In Ohio, Governor Kasich is threatening to take away the right of all of the state’s public employees to form unions. In New York, Governor Cuomo has said he wants to lay off 12,000 workers by the year’s end. In states across the country, including Indiana, Missouri, Michigan, Maine, Pennsylvania, corporate interests are trying to pass Right-to-Work-for-Less laws with the goal of keeping unions out of the workplace. This is the same Jim Crow-style legislation that has kept southern workers on the bottom of every national “standard of living” list since the civil rights era. Rather than holding Wall Street accountable for the financial misdeeds that caused the economic crisis, politicians want to balance their budgets on the backs of workers.

Speaking in 1961, Dr. King warned that we should not be misled by these deceitful rallying cries:

In our glorious fight for civil rights, we must guard against being fooled by false slogans, such as ‘right to work.’ It is a law to rob us of our civil rights and job rights… Its purpose is to destroy labor unions and the freedom of collective bargaining by which unions have improved wages and working conditions of everyone. Wherever these laws have been passed, wages are lower, job opportunities are fewer and there are no civil rights. We do not intend to let them do this to us. We demand this fraud be stopped.

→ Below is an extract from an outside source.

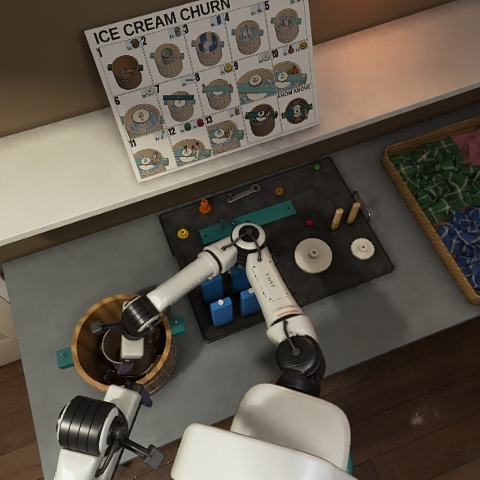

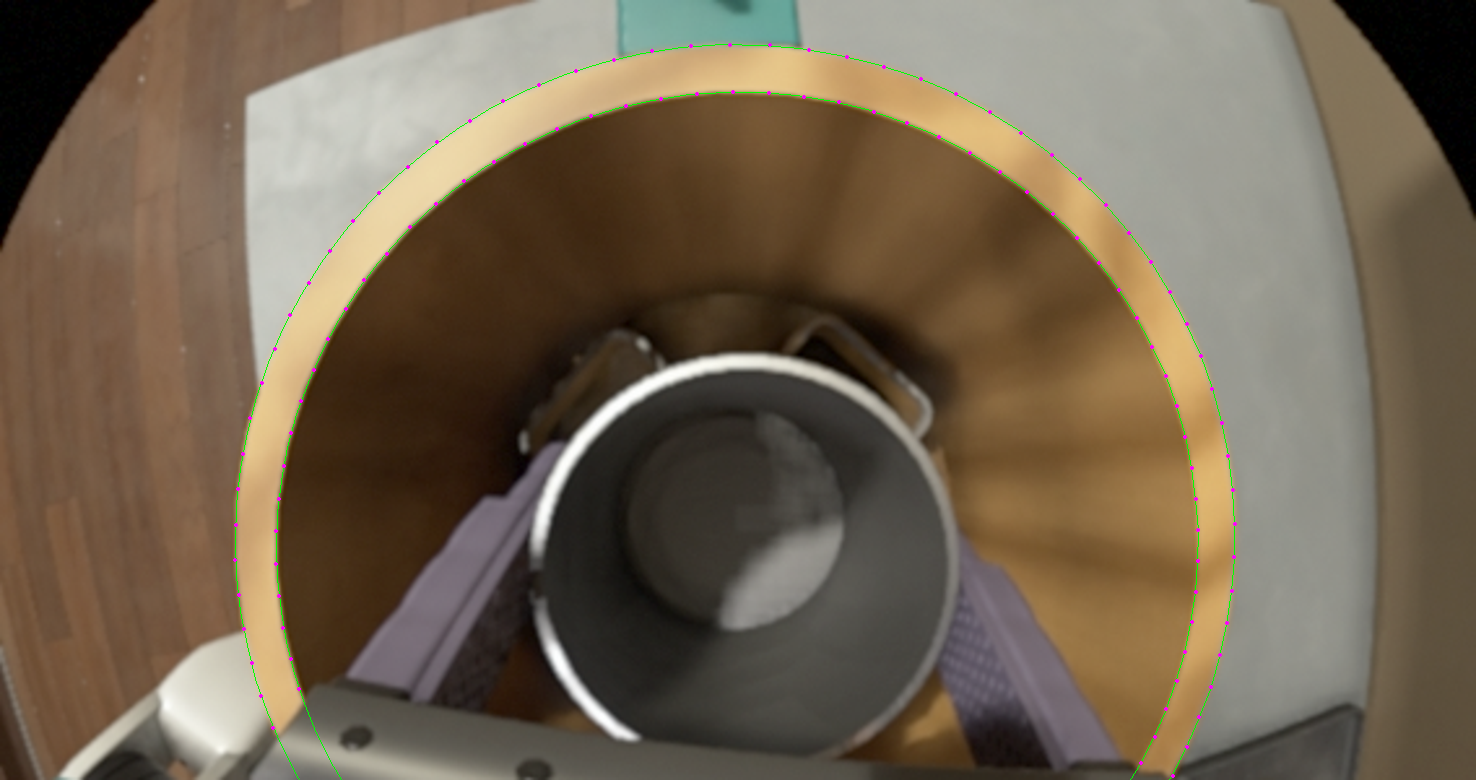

Indeed, the attacks on unions and public workers are a scam that we must expose and stop. Workers are not to blame for high unemployment or rising poverty rates – Wall Street is. They’ve spent decades changing the rules of the game in their favor. It’s up to working people to take back control over our livelihoods. In Dr. King’s words, “Our nettlesome task is to discover how to organize our strength into compelling power.”